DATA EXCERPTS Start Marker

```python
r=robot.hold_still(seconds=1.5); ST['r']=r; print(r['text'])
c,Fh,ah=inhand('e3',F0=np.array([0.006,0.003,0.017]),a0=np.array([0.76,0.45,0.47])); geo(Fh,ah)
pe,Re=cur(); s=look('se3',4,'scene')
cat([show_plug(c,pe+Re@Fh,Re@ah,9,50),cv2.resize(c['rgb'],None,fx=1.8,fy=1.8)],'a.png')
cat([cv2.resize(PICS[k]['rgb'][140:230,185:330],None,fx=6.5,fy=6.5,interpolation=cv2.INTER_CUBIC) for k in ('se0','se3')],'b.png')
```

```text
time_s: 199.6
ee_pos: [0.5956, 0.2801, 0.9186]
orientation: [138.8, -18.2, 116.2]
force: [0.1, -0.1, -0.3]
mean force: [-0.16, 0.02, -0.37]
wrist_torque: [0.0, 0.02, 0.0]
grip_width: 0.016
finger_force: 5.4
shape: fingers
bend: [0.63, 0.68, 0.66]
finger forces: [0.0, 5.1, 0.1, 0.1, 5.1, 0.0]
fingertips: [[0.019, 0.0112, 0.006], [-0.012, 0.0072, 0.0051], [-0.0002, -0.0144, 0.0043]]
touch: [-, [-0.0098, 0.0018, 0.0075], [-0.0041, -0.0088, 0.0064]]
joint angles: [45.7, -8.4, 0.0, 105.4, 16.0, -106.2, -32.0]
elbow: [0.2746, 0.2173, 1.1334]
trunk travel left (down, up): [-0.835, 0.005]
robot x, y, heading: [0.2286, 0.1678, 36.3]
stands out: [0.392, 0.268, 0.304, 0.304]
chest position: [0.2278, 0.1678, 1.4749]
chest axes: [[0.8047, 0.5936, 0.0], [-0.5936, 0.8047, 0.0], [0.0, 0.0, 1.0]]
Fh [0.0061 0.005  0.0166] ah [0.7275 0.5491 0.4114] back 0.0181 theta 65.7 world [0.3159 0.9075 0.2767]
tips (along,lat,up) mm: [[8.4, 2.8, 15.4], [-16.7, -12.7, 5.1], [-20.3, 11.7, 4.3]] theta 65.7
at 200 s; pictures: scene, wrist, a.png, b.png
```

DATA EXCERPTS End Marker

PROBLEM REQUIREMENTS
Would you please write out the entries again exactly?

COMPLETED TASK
```python
r=robot.hold_still(seconds=1.5); ST['r']=r; print(r['text'])
c,Fh,ah=inhand('e3',F0=np.array([0.006,0.003,0.017]),a0=np.array([0.76,0.45,0.47])); geo(Fh,ah)
pe,Re=cur(); s=look('se3',4,'scene')
cat([show_plug(c,pe+Re@Fh,Re@ah,9,50),cv2.resize(c['rgb'],None,fx=1.8,fy=1.8)],'a.png')
cat([cv2.resize(PICS[k]['rgb'][140:230,185:330],None,fx=6.5,fy=6.5,interpolation=cv2.INTER_CUBIC) for k in ('se0','se3')],'b.png')
```

```text
time_s: 199.6
ee_pos: [0.5956, 0.2801, 0.9186]
orientation: [138.8, -18.2, 116.2]
force: [0.1, -0.1, -0.3]
mean force: [-0.16, 0.02, -0.37]
wrist_torque: [0.0, 0.02, 0.0]
grip_width: 0.016
finger_force: 5.4
shape: fingers
bend: [0.63, 0.68, 0.66]
finger forces: [0.0, 5.1, 0.1, 0.1, 5.1, 0.0]
fingertips: [[0.019, 0.0112, 0.006], [-0.012, 0.0072, 0.0051], [-0.0002, -0.0144, 0.0043]]
touch: [-, [-0.0098, 0.0018, 0.0075], [-0.0041, -0.0088, 0.0064]]
joint angles: [45.7, -8.4, 0.0, 105.4, 16.0, -106.2, -32.0]
elbow: [0.2746, 0.2173, 1.1334]
trunk travel left (down, up): [-0.835, 0.005]
robot x, y, heading: [0.2286, 0.1678, 36.3]
stands out: [0.392, 0.268, 0.304, 0.304]
chest position: [0.2278, 0.1678, 1.4749]
chest axes: [[0.8047, 0.5936, 0.0], [-0.5936, 0.8047, 0.0], [0.0, 0.0, 1.0]]
Fh [0.0061 0.005  0.0166] ah [0.7275 0.5491 0.4114] back 0.0181 theta 65.7 world [0.3159 0.9075 0.2767]
tips (along,lat,up) mm: [[8.4, 2.8, 15.4], [-16.7, -12.7, 5.1], [-20.3, 11.7, 4.3]] theta 65.7
at 200 s; pictures: scene, wrist, a.png, b.png
```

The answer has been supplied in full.